“Would you like a smiley sticker, little girl?”
“Good morning.”
“Aisle 27B, next to the dish towels.”
I’ve been practicing phrases while I smile in the mirror.
It’s my new retirement strategy. Limp along until 65 and then work as a Wal-Mart greeter until age 89 or so.
My old strategy — a steady, lifelong investment in the stock market — has hit some unexpected turbulence.
They keep telling us not to panic.
To which I say: “Why not?”
The country, the world, is in an economic meltdown of unparalleled proportion, scope and complexity. People bring boxes with them to work just in case they have to clear their desks out. The government has spent trillions of our dollars for bailouts with the same effects as a Nerf arrow against a raging elephant.
No, I think panic’s pretty much the right emotion.
My investment guy used to tell me there’d be “market corrections” at times, but that these blips always passed quickly. Stay in the market, he said, it’s the only place to be.
I’ve been looking for him lately. But he always seems to be out of his office. I’m pretty sure he’s still around, though. I think I’ve seen him when I’ve been hiding in the bushes in his yard at night.

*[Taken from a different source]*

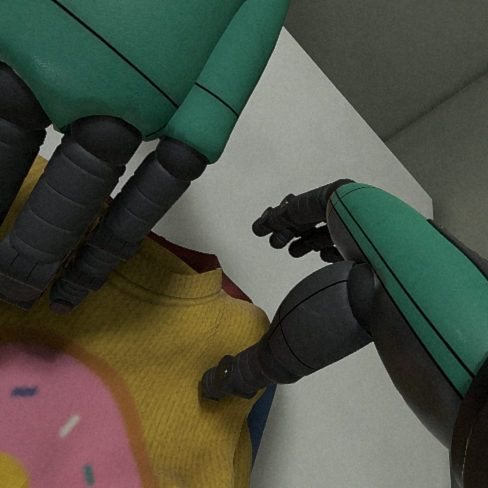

Technically, I guess, some might call it stalking. But, really, who’s going to convict me?
(“Ladies and gentlemen of the jury. Yes, my client stalked and tormented this man, this financial adviser. We admit, he did lock him in a dog kennel in his basement for a few nights. But which of you wouldn’t have loved to do the same thing if you only had the guts.”)
Wal-Mart is one of the few companies still seeing a little growth, which is a good thing. We need them to do well. With all the baby boomers nearing retirement in the next decade or so, there are going to have to be several million more Wal-Marts built to supply enough greeter jobs.
Back in the day, when my “portfolio” was building steadily, I used to go to Barnes & Noble, order a high-priced drink and pull a magazine called Backwoods Home magazine off the shelf.
It’s filled with articles about making knives from antlers, building homemade stills, canning beets and a step-by-step guide to skinning a rabbit.
I read it with bemused aloofness. Poor saps making all their own things and finding their food. I had a $14 triple frappuccino caramel mocha super deluxe and a growing nest egg.
Recently, though, I’ve been reading the articles a little closer as I sip from a small, black coffee.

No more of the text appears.